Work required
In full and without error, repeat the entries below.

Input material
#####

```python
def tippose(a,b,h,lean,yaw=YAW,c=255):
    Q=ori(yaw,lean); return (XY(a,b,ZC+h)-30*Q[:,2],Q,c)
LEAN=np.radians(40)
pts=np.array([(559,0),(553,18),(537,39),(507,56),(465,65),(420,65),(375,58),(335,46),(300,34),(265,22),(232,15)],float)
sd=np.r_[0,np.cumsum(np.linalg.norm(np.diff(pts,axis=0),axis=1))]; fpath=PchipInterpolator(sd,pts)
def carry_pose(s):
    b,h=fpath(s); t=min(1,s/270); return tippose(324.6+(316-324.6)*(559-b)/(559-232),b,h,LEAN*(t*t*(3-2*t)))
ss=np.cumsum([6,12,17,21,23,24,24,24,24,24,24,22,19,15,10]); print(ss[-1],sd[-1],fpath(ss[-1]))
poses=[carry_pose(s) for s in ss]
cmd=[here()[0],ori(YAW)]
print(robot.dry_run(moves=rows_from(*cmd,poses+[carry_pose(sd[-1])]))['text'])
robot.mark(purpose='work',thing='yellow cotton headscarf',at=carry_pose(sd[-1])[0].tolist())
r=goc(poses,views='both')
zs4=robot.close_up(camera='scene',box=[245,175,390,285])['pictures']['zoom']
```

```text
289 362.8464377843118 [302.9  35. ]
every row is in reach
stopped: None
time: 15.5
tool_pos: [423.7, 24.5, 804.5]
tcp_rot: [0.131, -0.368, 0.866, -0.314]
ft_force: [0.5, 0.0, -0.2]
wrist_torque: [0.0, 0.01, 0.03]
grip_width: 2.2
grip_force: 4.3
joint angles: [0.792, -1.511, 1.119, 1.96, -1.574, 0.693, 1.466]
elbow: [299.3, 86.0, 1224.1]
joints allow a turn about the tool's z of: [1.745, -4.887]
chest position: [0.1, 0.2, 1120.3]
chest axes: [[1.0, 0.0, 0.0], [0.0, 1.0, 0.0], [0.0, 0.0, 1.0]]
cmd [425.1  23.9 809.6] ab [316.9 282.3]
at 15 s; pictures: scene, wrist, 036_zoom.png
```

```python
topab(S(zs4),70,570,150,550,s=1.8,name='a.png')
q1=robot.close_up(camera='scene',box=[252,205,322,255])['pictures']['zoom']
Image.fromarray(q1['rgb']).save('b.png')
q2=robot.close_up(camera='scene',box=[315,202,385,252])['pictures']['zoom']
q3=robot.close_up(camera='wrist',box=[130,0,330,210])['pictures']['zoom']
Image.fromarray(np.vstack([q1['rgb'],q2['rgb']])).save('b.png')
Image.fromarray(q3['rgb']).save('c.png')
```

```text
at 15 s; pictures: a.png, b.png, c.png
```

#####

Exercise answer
```python
def tippose(a,b,h,lean,yaw=YAW,c=255):
    Q=ori(yaw,lean); return (XY(a,b,ZC+h)-30*Q[:,2],Q,c)
LEAN=np.radians(40)
pts=np.array([(559,0),(553,18),(537,39),(507,56),(465,65),(420,65),(375,58),(335,46),(300,34),(265,22),(232,15)],float)
sd=np.r_[0,np.cumsum(np.linalg.norm(np.diff(pts,axis=0),axis=1))]; fpath=PchipInterpolator(sd,pts)
def carry_pose(s):
    b,h=fpath(s); t=min(1,s/270); return tippose(324.6+(316-324.6)*(559-b)/(559-232),b,h,LEAN*(t*t*(3-2*t)))
ss=np.cumsum([6,12,17,21,23,24,24,24,24,24,24,22,19,15,10]); print(ss[-1],sd[-1],fpath(ss[-1]))
poses=[carry_pose(s) for s in ss]
cmd=[here()[0],ori(YAW)]
print(robot.dry_run(moves=rows_from(*cmd,poses+[carry_pose(sd[-1])]))['text'])
robot.mark(purpose='work',thing='yellow cotton headscarf',at=carry_pose(sd[-1])[0].tolist())
r=goc(poses,views='both')
zs4=robot.close_up(camera='scene',box=[245,175,390,285])['pictures']['zoom']
```

```text
289 362.8464377843118 [302.9  35. ]
every row is in reach
stopped: None
time: 15.5
tool_pos: [423.7, 24.5, 804.5]
tcp_rot: [0.131, -0.368, 0.866, -0.314]
ft_force: [0.5, 0.0, -0.2]
wrist_torque: [0.0, 0.01, 0.03]
grip_width: 2.2
grip_force: 4.3
joint angles: [0.792, -1.511, 1.119, 1.96, -1.574, 0.693, 1.466]
elbow: [299.3, 86.0, 1224.1]
joints allow a turn about the tool's z of: [1.745, -4.887]
chest position: [0.1, 0.2, 1120.3]
chest axes: [[1.0, 0.0, 0.0], [0.0, 1.0, 0.0], [0.0, 0.0, 1.0]]
cmd [425.1  23.9 809.6] ab [316.9 282.3]
at 15 s; pictures: scene, wrist, 036_zoom.png
```

```python
topab(S(zs4),70,570,150,550,s=1.8,name='a.png')
q1=robot.close_up(camera='scene',box=[252,205,322,255])['pictures']['zoom']
Image.fromarray(q1['rgb']).save('b.png')
q2=robot.close_up(camera='scene',box=[315,202,385,252])['pictures']['zoom']
q3=robot.close_up(camera='wrist',box=[130,0,330,210])['pictures']['zoom']
Image.fromarray(np.vstack([q1['rgb'],q2['rgb']])).save('b.png')
Image.fromarray(q3['rgb']).save('c.png')
```

```text
at 15 s; pictures: a.png, b.png, c.png
```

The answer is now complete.